Tabbed browsing as a band-aid over poor UI, and the Tabs Outliner Extension for Chrome*
I posted a long rant on a number of browser frustrations yesterday over at the dreddit, result of which is I may have found a solution to many frustrations (below). The rant: http://redd.it/256lxu
Among the topics explored:
There are emerging roles for the browser which likely should be split: a documents management and reading client, an applications platform, a commerce client, and (mostly addressed through existing tools) multimedia access. As is often the case (and has happened with browsers already), I suspect that the new paradigm may emerge not by evolution of existing tools but by the emergence of new ones.

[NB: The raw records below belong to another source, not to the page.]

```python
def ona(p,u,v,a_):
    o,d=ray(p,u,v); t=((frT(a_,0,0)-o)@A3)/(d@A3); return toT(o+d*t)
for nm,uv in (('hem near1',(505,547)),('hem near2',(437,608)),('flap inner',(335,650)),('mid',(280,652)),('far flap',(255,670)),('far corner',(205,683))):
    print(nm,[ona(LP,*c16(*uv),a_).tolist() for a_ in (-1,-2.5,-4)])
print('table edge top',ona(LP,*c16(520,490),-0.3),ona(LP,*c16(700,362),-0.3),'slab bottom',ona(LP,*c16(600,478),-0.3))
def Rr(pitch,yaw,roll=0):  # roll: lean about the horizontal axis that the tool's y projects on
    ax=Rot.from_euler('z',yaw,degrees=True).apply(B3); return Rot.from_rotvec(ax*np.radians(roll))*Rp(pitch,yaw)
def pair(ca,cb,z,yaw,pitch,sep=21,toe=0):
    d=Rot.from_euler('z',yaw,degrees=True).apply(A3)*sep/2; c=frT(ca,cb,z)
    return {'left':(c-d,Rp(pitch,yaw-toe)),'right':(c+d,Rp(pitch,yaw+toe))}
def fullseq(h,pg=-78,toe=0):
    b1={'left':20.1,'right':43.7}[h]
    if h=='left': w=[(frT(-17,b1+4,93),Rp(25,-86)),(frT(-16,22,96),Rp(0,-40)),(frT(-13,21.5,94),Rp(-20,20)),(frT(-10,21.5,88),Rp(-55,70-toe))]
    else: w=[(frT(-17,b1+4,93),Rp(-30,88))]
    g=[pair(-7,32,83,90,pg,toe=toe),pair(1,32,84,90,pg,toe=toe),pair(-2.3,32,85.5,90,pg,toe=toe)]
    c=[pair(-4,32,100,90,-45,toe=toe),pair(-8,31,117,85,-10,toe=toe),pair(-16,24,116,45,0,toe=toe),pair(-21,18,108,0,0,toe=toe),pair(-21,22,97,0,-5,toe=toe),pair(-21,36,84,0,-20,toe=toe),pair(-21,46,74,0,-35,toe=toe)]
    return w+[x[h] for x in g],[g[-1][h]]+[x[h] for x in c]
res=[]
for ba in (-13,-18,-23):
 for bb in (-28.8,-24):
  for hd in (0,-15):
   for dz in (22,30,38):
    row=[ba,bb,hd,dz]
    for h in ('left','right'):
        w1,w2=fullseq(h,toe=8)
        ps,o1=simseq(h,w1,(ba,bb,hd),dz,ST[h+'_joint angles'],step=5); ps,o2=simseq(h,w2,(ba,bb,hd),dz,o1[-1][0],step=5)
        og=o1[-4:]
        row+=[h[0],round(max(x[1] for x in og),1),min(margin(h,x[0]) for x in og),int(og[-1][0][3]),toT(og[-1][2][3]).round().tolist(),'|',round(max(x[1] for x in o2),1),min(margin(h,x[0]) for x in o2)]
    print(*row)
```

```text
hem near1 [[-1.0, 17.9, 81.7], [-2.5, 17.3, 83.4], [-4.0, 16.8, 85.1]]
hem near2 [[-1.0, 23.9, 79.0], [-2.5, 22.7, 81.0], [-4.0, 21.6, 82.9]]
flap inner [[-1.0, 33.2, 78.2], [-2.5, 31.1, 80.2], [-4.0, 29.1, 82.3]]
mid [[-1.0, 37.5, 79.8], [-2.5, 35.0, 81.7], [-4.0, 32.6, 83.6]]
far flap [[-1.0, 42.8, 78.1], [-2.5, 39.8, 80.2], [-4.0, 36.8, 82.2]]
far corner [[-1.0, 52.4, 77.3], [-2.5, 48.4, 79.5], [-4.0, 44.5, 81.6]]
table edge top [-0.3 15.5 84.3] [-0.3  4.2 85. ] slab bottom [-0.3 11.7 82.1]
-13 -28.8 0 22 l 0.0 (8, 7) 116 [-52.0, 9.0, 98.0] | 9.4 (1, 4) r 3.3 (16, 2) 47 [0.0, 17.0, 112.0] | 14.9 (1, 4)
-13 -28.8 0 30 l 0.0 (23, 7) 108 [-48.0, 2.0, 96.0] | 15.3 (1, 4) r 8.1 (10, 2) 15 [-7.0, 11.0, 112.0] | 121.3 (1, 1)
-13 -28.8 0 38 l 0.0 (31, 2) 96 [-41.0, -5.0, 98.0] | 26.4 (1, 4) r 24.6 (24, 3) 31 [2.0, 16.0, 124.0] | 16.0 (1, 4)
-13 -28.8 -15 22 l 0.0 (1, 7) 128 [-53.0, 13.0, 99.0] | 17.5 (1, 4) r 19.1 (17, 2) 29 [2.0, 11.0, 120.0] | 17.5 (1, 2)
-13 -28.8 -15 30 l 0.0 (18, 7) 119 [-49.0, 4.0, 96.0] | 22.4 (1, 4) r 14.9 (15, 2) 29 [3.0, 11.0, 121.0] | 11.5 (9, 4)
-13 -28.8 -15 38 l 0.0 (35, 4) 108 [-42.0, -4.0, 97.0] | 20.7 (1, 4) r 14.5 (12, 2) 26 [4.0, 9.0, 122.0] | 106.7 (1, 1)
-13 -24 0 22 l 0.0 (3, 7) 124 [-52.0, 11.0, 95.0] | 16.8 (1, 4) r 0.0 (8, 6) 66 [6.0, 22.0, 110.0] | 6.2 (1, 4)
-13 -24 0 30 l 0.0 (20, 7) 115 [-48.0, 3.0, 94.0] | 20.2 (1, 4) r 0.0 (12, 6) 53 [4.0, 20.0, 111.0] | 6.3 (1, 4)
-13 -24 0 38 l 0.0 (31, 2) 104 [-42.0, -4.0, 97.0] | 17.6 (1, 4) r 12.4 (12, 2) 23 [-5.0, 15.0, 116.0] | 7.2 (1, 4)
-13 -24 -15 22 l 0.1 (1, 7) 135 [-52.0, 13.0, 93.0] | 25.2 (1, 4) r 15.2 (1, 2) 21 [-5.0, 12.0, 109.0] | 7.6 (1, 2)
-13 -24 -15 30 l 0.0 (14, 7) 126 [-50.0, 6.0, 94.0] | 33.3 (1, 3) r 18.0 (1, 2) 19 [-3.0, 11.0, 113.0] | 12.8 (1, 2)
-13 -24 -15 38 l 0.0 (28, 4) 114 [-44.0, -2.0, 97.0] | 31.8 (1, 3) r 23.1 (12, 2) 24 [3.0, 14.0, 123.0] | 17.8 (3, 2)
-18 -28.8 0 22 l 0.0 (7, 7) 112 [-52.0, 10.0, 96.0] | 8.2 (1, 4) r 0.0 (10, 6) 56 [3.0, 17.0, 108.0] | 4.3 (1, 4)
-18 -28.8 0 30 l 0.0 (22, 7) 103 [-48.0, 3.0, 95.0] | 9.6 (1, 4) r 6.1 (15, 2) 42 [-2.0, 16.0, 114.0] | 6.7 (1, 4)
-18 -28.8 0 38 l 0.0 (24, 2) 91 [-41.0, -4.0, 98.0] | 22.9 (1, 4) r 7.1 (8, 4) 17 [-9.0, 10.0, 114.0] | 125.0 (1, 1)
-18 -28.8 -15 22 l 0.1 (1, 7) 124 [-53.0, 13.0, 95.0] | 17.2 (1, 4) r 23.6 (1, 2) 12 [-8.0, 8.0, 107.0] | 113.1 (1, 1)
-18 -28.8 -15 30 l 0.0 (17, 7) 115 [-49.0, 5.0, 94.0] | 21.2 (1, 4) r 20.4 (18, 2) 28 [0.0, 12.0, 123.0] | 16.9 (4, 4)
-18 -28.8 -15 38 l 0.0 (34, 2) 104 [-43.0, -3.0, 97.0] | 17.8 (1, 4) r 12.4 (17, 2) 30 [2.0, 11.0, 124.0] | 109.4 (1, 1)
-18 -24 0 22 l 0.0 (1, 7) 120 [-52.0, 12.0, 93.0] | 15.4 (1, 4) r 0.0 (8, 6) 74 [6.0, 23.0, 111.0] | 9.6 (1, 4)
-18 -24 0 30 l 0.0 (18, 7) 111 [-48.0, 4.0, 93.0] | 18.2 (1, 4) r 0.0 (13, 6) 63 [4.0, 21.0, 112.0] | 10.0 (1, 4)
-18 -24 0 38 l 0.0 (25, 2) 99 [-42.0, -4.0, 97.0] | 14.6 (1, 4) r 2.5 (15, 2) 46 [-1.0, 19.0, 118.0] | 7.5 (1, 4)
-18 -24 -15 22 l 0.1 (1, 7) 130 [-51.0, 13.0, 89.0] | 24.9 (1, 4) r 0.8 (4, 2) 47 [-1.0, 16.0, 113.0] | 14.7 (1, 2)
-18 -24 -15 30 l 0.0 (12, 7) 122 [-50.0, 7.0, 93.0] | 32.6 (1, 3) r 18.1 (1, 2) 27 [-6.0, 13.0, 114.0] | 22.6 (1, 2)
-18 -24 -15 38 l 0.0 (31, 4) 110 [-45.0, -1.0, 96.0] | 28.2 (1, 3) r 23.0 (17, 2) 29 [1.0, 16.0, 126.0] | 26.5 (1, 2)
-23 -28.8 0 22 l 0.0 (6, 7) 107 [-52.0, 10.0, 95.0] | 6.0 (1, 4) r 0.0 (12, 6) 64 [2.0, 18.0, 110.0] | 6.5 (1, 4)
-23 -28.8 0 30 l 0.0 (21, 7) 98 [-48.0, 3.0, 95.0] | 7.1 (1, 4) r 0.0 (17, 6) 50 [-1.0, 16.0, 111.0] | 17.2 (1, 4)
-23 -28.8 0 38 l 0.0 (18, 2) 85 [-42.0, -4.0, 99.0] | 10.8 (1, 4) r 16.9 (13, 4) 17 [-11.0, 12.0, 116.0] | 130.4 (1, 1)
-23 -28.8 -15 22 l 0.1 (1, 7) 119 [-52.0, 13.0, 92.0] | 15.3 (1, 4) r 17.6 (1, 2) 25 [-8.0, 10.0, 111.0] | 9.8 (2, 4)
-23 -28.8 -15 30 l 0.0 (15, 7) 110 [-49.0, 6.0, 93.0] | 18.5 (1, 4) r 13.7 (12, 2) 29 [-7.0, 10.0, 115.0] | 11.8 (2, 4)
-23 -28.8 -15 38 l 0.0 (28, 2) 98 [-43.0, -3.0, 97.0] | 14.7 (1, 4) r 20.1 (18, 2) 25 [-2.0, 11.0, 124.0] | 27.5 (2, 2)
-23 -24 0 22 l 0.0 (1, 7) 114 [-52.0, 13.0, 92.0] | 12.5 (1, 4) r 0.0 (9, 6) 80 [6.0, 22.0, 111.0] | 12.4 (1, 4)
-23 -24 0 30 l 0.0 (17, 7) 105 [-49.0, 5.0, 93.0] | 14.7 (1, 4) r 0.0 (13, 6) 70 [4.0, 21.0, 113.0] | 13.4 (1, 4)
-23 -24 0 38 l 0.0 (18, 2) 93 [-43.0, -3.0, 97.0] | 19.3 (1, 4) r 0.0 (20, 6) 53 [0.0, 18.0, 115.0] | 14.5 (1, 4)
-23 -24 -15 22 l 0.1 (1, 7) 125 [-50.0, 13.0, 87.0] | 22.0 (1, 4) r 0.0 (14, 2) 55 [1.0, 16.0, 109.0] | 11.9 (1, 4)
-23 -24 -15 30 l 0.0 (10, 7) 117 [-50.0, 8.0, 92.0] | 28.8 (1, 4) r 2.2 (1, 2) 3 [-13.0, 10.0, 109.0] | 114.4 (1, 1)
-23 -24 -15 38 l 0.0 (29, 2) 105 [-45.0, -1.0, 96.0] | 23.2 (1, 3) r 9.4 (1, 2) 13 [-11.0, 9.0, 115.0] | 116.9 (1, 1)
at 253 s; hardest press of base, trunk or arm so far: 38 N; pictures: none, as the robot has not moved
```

Tabbed browsing is a crutch used to provide for state management which fails miserably due to the memory overhead of keeping tabs actively open in memory, as well as failing to provide sufficient context.
The joys of Readability (or similar site simplification tools). The very sorry state of Web styling: more often than not, site styling is a net detriment to readability and utility, not a benefit.
A slew of other feature requests.
From a related discussion on Hacker News I was pointed at something which, on an hours or so's use, looks like it may actually address numerous of my concerns: Chrome's Tab Outliner Extension
I'm still evaluating it, and it's not quite the solution I was looking for, but this could well be the most revolutionary change to browsing I've seen since tabs first appeared (Firefox's Vimperator being the other contestant).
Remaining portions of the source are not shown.